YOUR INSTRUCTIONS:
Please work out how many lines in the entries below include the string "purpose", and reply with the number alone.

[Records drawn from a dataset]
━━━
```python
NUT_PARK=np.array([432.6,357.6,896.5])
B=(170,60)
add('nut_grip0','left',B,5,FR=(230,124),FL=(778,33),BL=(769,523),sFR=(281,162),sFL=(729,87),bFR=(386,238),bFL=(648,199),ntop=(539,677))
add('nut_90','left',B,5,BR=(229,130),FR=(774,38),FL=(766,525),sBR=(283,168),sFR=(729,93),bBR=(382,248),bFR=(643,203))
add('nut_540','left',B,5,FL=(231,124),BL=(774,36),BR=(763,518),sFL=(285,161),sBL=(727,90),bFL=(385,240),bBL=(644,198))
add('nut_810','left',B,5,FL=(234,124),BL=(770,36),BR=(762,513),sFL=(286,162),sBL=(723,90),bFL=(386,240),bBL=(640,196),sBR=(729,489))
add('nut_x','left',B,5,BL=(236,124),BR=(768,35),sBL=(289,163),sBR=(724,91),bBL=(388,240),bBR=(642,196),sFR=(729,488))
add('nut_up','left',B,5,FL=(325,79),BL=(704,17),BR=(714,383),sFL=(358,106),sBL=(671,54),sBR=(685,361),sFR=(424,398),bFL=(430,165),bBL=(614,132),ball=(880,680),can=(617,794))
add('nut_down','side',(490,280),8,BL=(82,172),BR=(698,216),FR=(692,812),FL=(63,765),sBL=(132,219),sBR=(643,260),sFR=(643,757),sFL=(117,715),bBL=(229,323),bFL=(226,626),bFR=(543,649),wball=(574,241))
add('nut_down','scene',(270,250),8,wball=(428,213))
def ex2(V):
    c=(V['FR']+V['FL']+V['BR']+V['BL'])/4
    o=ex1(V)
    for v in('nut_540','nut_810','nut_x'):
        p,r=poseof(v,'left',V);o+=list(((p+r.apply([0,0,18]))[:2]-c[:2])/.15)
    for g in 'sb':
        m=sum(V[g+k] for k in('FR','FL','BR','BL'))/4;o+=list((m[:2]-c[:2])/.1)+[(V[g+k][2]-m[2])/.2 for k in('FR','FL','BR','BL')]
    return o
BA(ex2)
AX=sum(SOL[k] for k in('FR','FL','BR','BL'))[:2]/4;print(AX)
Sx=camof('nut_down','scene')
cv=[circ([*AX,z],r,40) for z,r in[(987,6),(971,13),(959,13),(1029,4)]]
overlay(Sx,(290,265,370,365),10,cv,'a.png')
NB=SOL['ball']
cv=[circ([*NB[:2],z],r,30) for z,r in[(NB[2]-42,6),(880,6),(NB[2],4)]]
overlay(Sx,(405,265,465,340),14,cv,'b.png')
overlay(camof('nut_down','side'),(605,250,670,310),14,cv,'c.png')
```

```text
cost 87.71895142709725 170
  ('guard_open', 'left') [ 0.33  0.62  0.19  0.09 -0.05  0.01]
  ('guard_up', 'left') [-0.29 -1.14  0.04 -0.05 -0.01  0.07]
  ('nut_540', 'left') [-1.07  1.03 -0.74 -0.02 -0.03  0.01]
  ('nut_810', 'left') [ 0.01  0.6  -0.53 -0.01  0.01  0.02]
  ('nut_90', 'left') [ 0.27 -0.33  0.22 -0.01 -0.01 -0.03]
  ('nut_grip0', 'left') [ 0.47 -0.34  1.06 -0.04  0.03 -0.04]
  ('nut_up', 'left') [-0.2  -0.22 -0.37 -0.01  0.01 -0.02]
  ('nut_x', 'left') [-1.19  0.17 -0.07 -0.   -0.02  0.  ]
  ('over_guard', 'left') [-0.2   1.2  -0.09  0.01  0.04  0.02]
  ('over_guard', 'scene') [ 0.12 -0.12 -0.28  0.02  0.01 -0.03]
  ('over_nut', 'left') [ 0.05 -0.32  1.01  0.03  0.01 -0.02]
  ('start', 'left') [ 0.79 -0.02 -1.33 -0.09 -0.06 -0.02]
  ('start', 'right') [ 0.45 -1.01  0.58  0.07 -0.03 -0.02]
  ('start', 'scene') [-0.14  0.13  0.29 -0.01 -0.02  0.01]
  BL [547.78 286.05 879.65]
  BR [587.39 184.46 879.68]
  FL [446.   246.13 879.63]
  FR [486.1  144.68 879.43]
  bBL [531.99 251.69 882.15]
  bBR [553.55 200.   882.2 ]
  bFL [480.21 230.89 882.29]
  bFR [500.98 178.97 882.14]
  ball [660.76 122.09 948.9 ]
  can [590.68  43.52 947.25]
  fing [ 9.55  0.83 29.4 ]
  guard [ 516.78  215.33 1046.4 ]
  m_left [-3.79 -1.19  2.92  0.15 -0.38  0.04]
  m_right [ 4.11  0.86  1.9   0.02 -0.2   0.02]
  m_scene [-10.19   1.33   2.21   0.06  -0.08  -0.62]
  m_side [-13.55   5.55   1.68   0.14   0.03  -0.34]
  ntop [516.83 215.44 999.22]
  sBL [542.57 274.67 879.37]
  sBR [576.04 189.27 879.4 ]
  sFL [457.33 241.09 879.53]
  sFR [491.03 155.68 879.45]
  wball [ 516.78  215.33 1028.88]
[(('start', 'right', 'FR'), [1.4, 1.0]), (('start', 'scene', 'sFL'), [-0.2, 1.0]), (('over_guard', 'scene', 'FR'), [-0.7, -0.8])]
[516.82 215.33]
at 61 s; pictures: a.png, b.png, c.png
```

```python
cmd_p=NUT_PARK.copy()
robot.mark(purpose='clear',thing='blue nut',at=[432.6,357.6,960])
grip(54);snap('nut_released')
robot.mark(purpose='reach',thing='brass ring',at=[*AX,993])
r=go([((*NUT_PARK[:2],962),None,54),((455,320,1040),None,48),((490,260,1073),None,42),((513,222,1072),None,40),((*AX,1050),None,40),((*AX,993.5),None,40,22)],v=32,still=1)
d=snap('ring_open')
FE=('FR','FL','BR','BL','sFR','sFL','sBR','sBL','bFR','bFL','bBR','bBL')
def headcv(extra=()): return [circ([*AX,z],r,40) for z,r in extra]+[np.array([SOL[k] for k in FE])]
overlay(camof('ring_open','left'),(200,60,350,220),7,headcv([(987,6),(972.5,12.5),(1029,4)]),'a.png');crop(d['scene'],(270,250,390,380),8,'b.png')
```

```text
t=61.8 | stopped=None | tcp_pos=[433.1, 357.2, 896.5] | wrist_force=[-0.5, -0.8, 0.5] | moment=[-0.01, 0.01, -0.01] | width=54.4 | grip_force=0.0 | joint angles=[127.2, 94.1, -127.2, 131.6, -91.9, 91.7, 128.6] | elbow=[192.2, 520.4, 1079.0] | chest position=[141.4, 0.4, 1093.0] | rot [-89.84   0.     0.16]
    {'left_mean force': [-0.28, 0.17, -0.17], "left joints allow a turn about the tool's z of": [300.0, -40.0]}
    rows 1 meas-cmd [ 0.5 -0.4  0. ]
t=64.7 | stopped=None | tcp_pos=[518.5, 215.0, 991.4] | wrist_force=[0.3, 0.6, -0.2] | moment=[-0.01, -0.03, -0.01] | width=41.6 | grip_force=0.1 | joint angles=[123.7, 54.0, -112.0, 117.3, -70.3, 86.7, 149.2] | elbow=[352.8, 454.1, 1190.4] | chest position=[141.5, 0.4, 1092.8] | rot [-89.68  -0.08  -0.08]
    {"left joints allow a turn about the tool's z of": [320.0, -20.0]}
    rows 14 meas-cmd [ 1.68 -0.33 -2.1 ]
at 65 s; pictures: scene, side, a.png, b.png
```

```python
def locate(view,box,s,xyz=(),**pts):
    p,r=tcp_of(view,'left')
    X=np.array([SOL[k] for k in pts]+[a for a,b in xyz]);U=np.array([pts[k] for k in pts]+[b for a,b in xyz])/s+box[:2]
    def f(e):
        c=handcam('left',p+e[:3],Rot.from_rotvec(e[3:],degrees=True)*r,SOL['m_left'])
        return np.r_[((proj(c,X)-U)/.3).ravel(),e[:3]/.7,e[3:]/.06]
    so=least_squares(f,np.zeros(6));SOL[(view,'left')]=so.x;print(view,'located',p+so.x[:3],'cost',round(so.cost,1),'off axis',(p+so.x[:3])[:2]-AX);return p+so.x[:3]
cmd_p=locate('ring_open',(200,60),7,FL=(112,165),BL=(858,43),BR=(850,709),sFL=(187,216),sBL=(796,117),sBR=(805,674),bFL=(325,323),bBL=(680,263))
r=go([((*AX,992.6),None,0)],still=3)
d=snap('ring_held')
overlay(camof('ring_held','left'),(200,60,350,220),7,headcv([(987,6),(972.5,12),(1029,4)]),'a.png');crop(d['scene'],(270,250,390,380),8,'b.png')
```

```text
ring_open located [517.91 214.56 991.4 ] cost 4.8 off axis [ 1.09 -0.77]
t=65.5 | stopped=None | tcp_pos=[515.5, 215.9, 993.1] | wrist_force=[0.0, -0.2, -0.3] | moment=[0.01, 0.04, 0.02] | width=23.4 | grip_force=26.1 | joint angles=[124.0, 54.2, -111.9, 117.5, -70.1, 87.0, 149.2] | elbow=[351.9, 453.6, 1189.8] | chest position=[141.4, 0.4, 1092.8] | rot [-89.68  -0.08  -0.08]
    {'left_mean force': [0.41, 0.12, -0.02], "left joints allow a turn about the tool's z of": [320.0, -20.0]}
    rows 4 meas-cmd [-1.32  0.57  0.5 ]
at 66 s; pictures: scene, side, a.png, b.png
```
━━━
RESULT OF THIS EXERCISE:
2